Pilot Review: Crowded


Crowded (Sundays at 9:30 on NBC, beginning March 20)

I'm not surprised Crowded found its way to NBC's schedule. It has all the charm and ease of a comfortable 1990s sitcom, with the simplicity common to them as well. Suzanne Martin has created a show much like her TV Land hit Hot in Cleveland that throws back to a time when comedy was mined easier, when laugh tracks were louder, and when TV didn't always tackle the difficult issues of the time. Sure, Crowded touches upon the current financial status of the country, with several educated twenty-somethings forced to move in with mom and dad once again due to lack of job opportunities, but it actually finds its comedy in situations like grown children walking in on their parents having sex, not in the complications of navigating adulthood in an unstable economy or something similar.
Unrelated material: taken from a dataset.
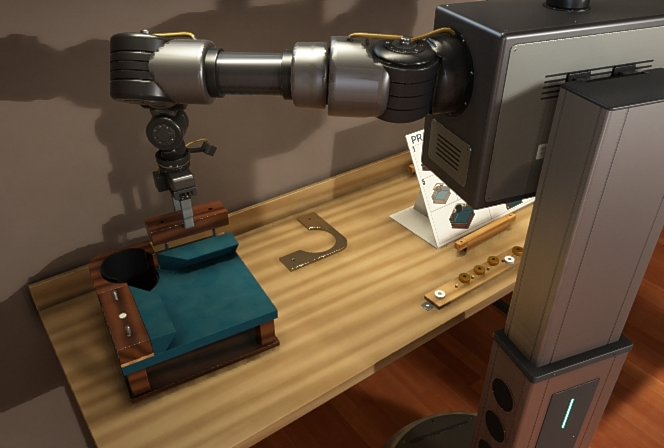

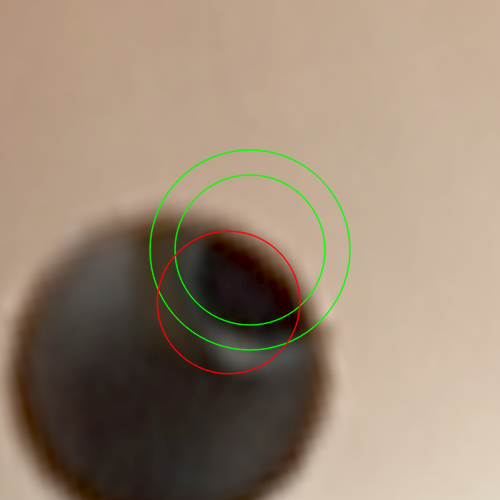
It's hard to say if that would have made a better show than what Crowded is, but it probably wouldn't have been hard to be better than what Martin and Co. gave us.

What we have here is not really a sitcom that's a result of the current American landscape, but rather a sitcom masquerading as such. It's actually just another comedy about the differences between generations in a family. So it's pretty much like any other comedy out there. Mike (Patrick Warburton) and Martina (Emmy winner Carrie Preston) have grown accustomed to living their lives without children since sending their youngest off to college four years. They've rediscovered their love for each other and recommitted to their relationship. With Mike's parents now on the verge of moving to Florida, they'll truly get to be alone and focus on themselves for the first time in almost thirty years... until their daughters decide to move back home. Aspiring actress Stella (Mia Serafino) has broken up with her loser boyfriend and needs a place to stay while waiting for her YouTube videos to gain traction. Astrophysicist Shea (iCarly herself, Miranda Cosgrove) has had the funding for her post-grad research cut off. With the nest full again, Mike's father (Stacy Keach) and stepmother (Carlease Burke) decide the family needs them again, so they're staying put as well. All that's missing from the premise is an Urkel-style shoulder shrug aimed at the camera and a saxophone riff over a studio audience's forced laughter.
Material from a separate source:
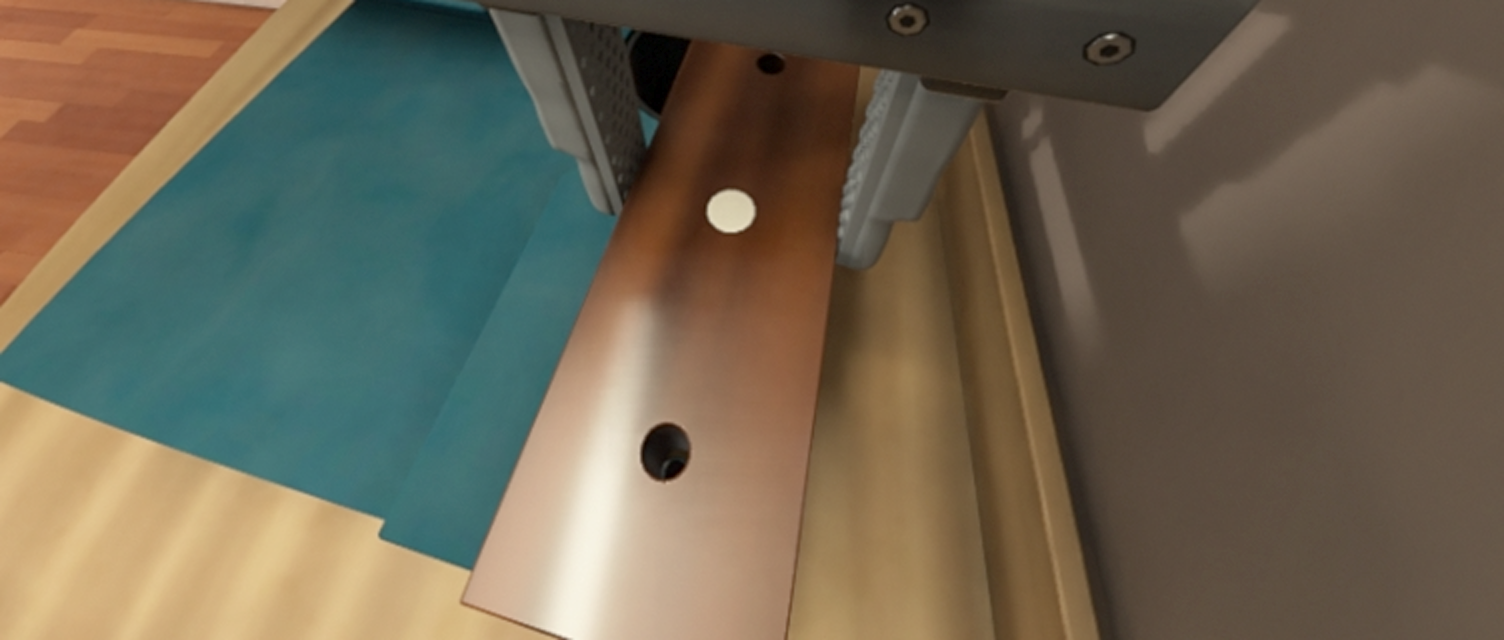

The comedy in Crowded will likely play well to an older audience, because the first episodes are primarily about different approaches to parenting and spicing up your sex life in your fifties. So despite the presence of Cosgrove, a once-major presence in the age group that's now at the front of the coveted 18-49 demographic, there's no humor here for the youthful sect. There's some mumbo jumbo about dating apps and YouTube and texting, but it's all clearly written by someone much older than the characters speaking such dialogue. Stella, for example, makes a reference to her sister dressing like Daria... who was a briefly iconic MTV character over fifteen years ago. It's highly unlikely a 22-year old would be using the character as a reference, considering Daria ended when she would have been in preschool. But it would probably stick out in a forty-somethings mind as a cultural representation of adolescence. The comedy between Mike and his father Bob is similarly dated, when nearly every joke is preceded by a literal or implied "Back in my day..." or "Kids today..."

It's extremely frustrating, because this cast is able to do so much more. Warburton makes his role so much funnier than it actually is with just his unique, dry, deep-voiced delivery. He's fun and laidback, and he makes even his unfunny lines sound witty. Preston, on the other hand, tries too hard to be funny and ends up a little manic. She's sincere, though. Keach is his usual brash self. Carlease Burke (Switched at Birth) is the biggest weak point in the cast; she totally embodies the 90s style (brought to life by the King of 90s sitcom direction, James Burrows) of telegraphing the punchline, and doing it as loud as possible without screaming. Serafino and Cosgrove both have weakly defined characters; right now, they're simply just "the free one" and "the brainy one," respectively. The first two episodes focus almost entirely on the two older couples, with the daughters thrown by the wayside and only used to accent dated jokes (like calling when Mike and Martina are about to have sex, or introducing their parents to the wonders of internet dating).

Crowded probably would have fit nicely paired with Hot in Cleveland a few years back. It's got a breezy, familiar quality similar to that show, a sweetness that's likeable more than it's funny. For all its faults, Crowded is quite likeable, thanks largely to Warburton in the lead role and Preston trying her damnedest to bring the script to life. But if you're looking for something current, progressive, or laugh out loud humorous, you'll have to look elsewhere. Crowded is strictly appealing to those who don't want to think too much, and who want their sitcoms only slightly warmed over, like leftovers.